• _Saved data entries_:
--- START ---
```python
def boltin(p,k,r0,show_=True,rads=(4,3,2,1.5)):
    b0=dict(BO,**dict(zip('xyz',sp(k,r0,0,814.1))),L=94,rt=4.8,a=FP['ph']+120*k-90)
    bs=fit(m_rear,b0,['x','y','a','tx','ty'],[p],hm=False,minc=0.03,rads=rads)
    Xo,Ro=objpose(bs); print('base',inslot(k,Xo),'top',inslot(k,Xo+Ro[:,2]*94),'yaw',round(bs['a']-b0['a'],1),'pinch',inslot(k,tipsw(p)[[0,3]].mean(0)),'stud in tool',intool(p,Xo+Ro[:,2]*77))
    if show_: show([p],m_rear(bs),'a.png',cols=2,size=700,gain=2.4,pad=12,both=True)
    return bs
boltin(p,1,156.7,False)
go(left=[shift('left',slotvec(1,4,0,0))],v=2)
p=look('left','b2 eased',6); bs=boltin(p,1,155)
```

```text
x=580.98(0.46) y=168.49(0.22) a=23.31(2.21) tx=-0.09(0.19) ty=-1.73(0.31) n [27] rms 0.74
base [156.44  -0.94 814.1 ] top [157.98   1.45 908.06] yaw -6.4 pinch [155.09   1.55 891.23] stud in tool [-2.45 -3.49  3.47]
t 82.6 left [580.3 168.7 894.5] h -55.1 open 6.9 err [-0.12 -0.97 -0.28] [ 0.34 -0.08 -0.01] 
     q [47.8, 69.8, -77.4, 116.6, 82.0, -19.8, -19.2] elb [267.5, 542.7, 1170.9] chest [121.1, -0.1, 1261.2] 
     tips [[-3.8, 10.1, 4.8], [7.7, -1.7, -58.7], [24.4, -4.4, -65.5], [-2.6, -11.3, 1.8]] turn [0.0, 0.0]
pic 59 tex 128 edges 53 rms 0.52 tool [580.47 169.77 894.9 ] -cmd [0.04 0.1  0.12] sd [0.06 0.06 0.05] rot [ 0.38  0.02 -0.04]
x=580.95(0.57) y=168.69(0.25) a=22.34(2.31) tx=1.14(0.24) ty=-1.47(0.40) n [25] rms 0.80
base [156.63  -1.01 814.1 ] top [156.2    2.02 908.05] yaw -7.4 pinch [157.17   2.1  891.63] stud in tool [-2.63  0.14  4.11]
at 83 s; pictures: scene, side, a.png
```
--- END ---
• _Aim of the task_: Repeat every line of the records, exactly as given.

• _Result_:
```python
def boltin(p,k,r0,show_=True,rads=(4,3,2,1.5)):
    b0=dict(BO,**dict(zip('xyz',sp(k,r0,0,814.1))),L=94,rt=4.8,a=FP['ph']+120*k-90)
    bs=fit(m_rear,b0,['x','y','a','tx','ty'],[p],hm=False,minc=0.03,rads=rads)
    Xo,Ro=objpose(bs); print('base',inslot(k,Xo),'top',inslot(k,Xo+Ro[:,2]*94),'yaw',round(bs['a']-b0['a'],1),'pinch',inslot(k,tipsw(p)[[0,3]].mean(0)),'stud in tool',intool(p,Xo+Ro[:,2]*77))
    if show_: show([p],m_rear(bs),'a.png',cols=2,size=700,gain=2.4,pad=12,both=True)
    return bs
boltin(p,1,156.7,False)
go(left=[shift('left',slotvec(1,4,0,0))],v=2)
p=look('left','b2 eased',6); bs=boltin(p,1,155)
```

```text
x=580.98(0.46) y=168.49(0.22) a=23.31(2.21) tx=-0.09(0.19) ty=-1.73(0.31) n [27] rms 0.74
base [156.44  -0.94 814.1 ] top [157.98   1.45 908.06] yaw -6.4 pinch [155.09   1.55 891.23] stud in tool [-2.45 -3.49  3.47]
t 82.6 left [580.3 168.7 894.5] h -55.1 open 6.9 err [-0.12 -0.97 -0.28] [ 0.34 -0.08 -0.01] 
     q [47.8, 69.8, -77.4, 116.6, 82.0, -19.8, -19.2] elb [267.5, 542.7, 1170.9] chest [121.1, -0.1, 1261.2] 
     tips [[-3.8, 10.1, 4.8], [7.7, -1.7, -58.7], [24.4, -4.4, -65.5], [-2.6, -11.3, 1.8]] turn [0.0, 0.0]
pic 59 tex 128 edges 53 rms 0.52 tool [580.47 169.77 894.9 ] -cmd [0.04 0.1  0.12] sd [0.06 0.06 0.05] rot [ 0.38  0.02 -0.04]
x=580.95(0.57) y=168.69(0.25) a=22.34(2.31) tx=1.14(0.24) ty=-1.47(0.40) n [25] rms 0.80
base [156.63  -1.01 814.1 ] top [156.2    2.02 908.05] yaw -7.4 pinch [157.17   2.1  891.63] stud in tool [-2.63  0.14  4.11]
at 83 s; pictures: scene, side, a.png
```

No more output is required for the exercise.